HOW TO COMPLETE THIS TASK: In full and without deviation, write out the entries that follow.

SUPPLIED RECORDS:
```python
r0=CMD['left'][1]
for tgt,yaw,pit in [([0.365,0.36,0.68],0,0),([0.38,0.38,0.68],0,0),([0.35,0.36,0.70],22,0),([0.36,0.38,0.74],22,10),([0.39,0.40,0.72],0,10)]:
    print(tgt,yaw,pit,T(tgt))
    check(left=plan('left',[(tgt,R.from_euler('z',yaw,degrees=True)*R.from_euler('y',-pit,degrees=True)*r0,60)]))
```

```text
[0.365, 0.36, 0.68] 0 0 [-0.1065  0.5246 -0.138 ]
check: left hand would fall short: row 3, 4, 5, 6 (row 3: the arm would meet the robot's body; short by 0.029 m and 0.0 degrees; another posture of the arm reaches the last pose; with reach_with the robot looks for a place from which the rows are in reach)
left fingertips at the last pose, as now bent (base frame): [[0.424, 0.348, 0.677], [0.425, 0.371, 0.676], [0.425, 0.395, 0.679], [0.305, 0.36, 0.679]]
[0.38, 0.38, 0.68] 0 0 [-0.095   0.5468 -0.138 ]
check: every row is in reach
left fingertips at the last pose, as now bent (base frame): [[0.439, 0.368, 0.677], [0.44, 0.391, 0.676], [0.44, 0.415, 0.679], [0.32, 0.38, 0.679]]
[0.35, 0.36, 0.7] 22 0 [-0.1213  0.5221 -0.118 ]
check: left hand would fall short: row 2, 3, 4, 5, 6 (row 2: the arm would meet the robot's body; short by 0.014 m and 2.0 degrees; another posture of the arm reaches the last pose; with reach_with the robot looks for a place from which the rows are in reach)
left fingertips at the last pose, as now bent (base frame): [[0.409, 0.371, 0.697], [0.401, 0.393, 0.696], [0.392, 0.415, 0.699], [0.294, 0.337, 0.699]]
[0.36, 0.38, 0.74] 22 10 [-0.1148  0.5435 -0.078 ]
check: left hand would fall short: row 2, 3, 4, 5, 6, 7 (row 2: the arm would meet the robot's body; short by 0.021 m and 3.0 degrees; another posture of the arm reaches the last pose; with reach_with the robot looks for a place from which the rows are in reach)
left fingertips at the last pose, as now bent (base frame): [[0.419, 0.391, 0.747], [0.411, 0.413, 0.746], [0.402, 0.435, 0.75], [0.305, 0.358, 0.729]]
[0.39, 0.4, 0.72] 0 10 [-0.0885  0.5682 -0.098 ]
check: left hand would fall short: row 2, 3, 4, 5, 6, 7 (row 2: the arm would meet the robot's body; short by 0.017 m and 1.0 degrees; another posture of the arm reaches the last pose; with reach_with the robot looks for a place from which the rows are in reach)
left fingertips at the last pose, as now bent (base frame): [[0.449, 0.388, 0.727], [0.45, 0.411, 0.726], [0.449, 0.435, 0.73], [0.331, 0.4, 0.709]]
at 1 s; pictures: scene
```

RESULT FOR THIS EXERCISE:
```python
r0=CMD['left'][1]
for tgt,yaw,pit in [([0.365,0.36,0.68],0,0),([0.38,0.38,0.68],0,0),([0.35,0.36,0.70],22,0),([0.36,0.38,0.74],22,10),([0.39,0.40,0.72],0,10)]:
    print(tgt,yaw,pit,T(tgt))
    check(left=plan('left',[(tgt,R.from_euler('z',yaw,degrees=True)*R.from_euler('y',-pit,degrees=True)*r0,60)]))
```

```text
[0.365, 0.36, 0.68] 0 0 [-0.1065  0.5246 -0.138 ]
check: left hand would fall short: row 3, 4, 5, 6 (row 3: the arm would meet the robot's body; short by 0.029 m and 0.0 degrees; another posture of the arm reaches the last pose; with reach_with the robot looks for a place from which the rows are in reach)
left fingertips at the last pose, as now bent (base frame): [[0.424, 0.348, 0.677], [0.425, 0.371, 0.676], [0.425, 0.395, 0.679], [0.305, 0.36, 0.679]]
[0.38, 0.38, 0.68] 0 0 [-0.095   0.5468 -0.138 ]
check: every row is in reach
left fingertips at the last pose, as now bent (base frame): [[0.439, 0.368, 0.677], [0.44, 0.391, 0.676], [0.44, 0.415, 0.679], [0.32, 0.38, 0.679]]
[0.35, 0.36, 0.7] 22 0 [-0.1213  0.5221 -0.118 ]
check: left hand would fall short: row 2, 3, 4, 5, 6 (row 2: the arm would meet the robot's body; short by 0.014 m and 2.0 degrees; another posture of the arm reaches the last pose; with reach_with the robot looks for a place from which the rows are in reach)
left fingertips at the last pose, as now bent (base frame): [[0.409, 0.371, 0.697], [0.401, 0.393, 0.696], [0.392, 0.415, 0.699], [0.294, 0.337, 0.699]]
[0.36, 0.38, 0.74] 22 10 [-0.1148  0.5435 -0.078 ]
check: left hand would fall short: row 2, 3, 4, 5, 6, 7 (row 2: the arm would meet the robot's body; short by 0.021 m and 3.0 degrees; another posture of the arm reaches the last pose; with reach_with the robot looks for a place from which the rows are in reach)
left fingertips at the last pose, as now bent (base frame): [[0.419, 0.391, 0.747], [0.411, 0.413, 0.746], [0.402, 0.435, 0.75], [0.305, 0.358, 0.729]]
[0.39, 0.4, 0.72] 0 10 [-0.0885  0.5682 -0.098 ]
check: left hand would fall short: row 2, 3, 4, 5, 6, 7 (row 2: the arm would meet the robot's body; short by 0.017 m and 1.0 degrees; another posture of the arm reaches the last pose; with reach_with the robot looks for a place from which the rows are in reach)
left fingertips at the last pose, as now bent (base frame): [[0.449, 0.388, 0.727], [0.45, 0.411, 0.726], [0.449, 0.435, 0.73], [0.331, 0.4, 0.709]]
at 1 s; pictures: scene
```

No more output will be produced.